Corporate Bond Market Faces Sea Change In Hyper-Scaler Debt Spree

If you own an equity index fund that tracks a cap-weighted, large-cap benchmark which doesn’t explicitly exclude US stocks, somewhere between 20 and 40 cents (depending on what index you’re tracking) of every dollar you invest goes into shares of America’s hyper-scalers.

Some argue that’s suboptimal, to employ a polite euphemism. The issue isn’t so much that the market leadership comprises such a large share of overall market-cap (that’s the definition of “market leadership,” after all), but rather that passive investing is creating a self-fulfilling, winner-take-all dynamic wherein a handful of names are becoming almost synonymous with the stock market itself.

Consider, for example, that the largest five US tech companies were worth 16% of the entire global public equity market as of late last year, according to Goldman. If you expand that to include the biggest 10 US stocks, that group accounts for a quarter of the global equity market.

There’s the chart which illustrates the stats. It’s pretty remarkable. “This degree of concentration is, in our view, unsustainable, but this is not the same as saying that we are experiencing a bubble, that technology cannot remain the dominant sector or, indeed, that the leading companies in technology cannot remain good investments,” Goldman remarked.

I bring this up not to pound the table on equity market concentration, but rather to introduce a new issue for market participants: The notion that escalatory borrowing to fund AI-related capex will mean mega-cap US “tech” begins to comprise a larger and larger share of the investment grade credit universe.

I put “tech” in scare quotes because Amazon’s classified as a consumer cyclical and Meta as a communications company.
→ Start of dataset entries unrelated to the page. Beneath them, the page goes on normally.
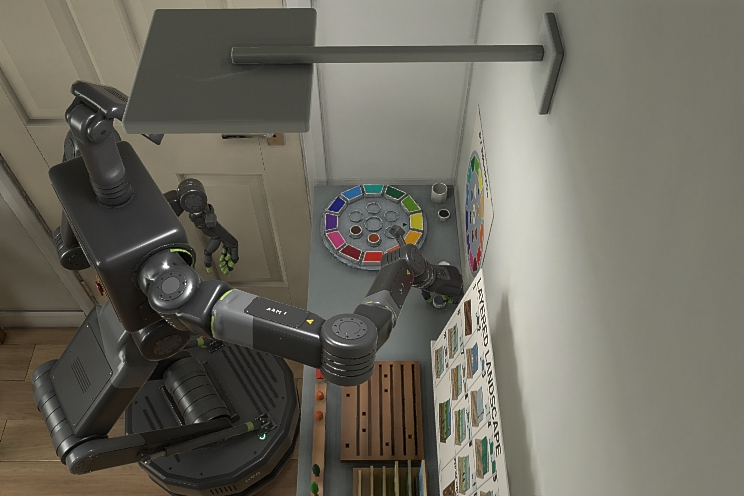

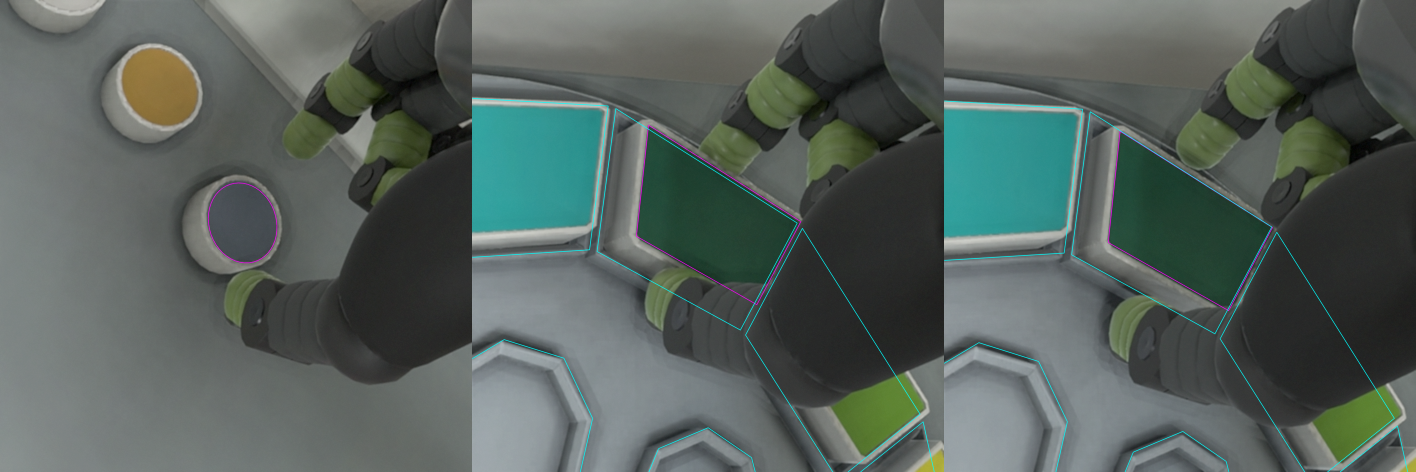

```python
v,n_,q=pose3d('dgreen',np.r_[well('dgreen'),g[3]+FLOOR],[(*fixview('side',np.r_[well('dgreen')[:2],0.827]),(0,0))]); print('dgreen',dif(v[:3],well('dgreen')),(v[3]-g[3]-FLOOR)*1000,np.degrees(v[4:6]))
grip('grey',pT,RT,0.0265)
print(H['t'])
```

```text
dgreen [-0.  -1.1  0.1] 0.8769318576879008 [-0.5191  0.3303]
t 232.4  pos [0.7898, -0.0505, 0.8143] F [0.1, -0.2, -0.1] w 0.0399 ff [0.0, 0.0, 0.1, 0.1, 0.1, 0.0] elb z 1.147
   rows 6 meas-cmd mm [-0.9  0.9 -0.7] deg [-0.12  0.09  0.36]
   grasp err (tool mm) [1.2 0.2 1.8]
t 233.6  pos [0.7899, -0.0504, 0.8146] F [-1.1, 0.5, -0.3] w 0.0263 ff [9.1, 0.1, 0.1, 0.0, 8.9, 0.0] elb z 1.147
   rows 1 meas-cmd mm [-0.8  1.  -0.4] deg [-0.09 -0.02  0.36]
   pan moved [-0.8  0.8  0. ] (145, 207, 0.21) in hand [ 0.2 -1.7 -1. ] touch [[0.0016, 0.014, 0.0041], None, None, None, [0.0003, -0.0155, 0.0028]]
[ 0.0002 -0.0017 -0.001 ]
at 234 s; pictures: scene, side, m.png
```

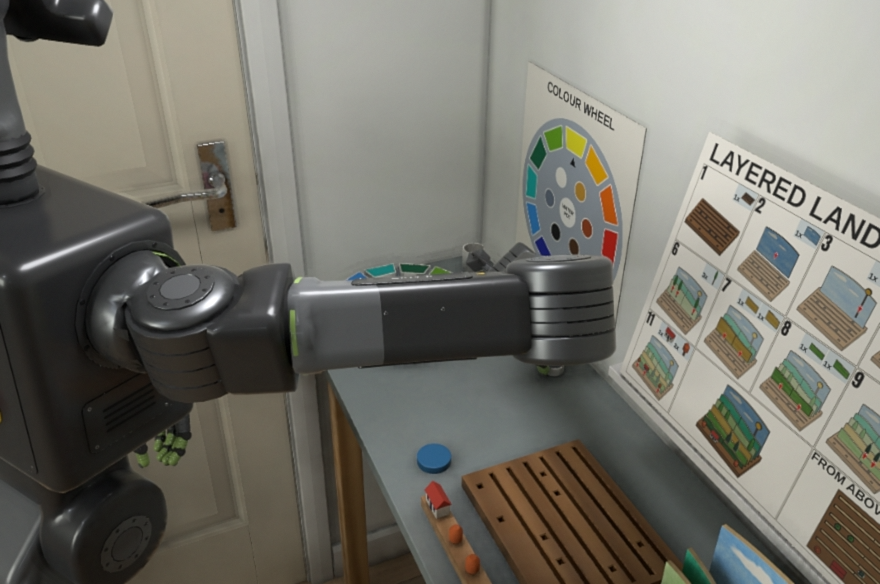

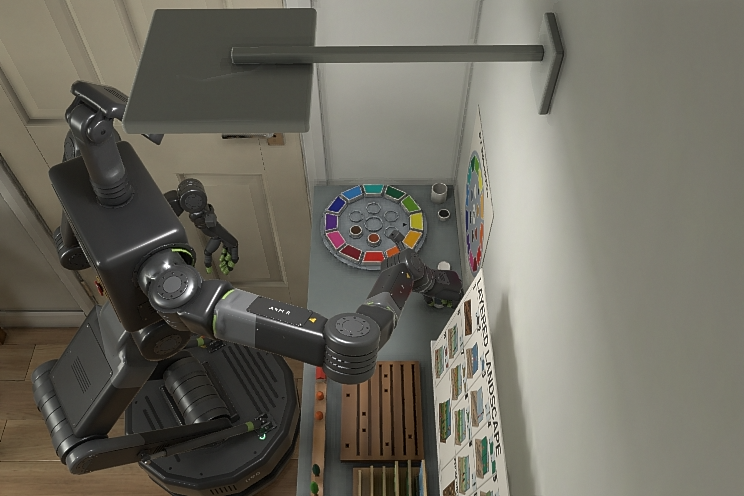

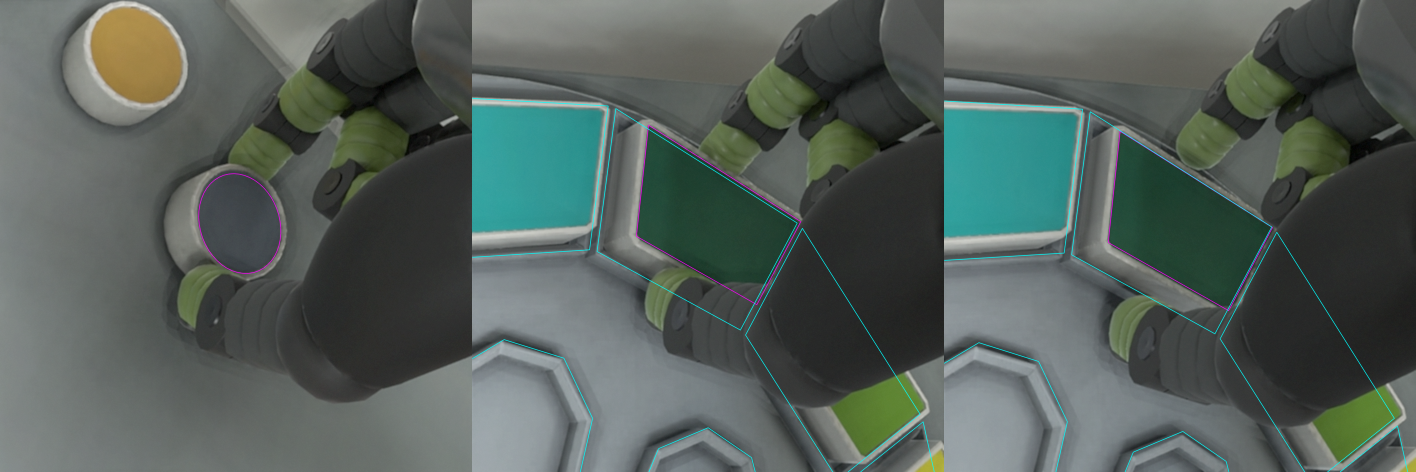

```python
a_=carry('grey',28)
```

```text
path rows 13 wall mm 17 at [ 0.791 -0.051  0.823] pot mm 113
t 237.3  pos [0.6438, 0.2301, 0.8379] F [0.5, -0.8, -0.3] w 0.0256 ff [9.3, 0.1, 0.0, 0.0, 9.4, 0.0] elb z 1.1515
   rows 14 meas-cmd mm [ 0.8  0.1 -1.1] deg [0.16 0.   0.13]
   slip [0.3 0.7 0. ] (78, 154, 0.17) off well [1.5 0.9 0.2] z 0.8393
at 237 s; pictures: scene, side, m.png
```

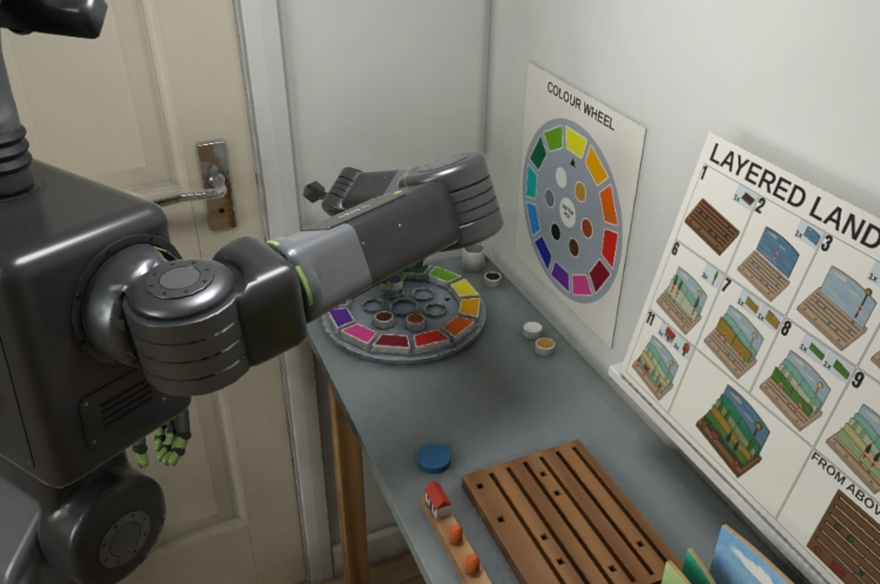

Both are a big part of the AI borrowing binge. So, not Tech as officially classified, but “tech” as we all understand it.

The figure above gives you a sense of how these deals are piling up.

Earlier this week, Alphabet raised $32 billion in less than a day across three markets, including the century bond I mentioned here, shattering UK and Swiss corporate credit records in the process. The 100-year tranche of Alphabet’s five-part sterling deal ended up 10 times oversubscribed. That strong demand naturally meant the deal priced well inside the expected spread to gilts.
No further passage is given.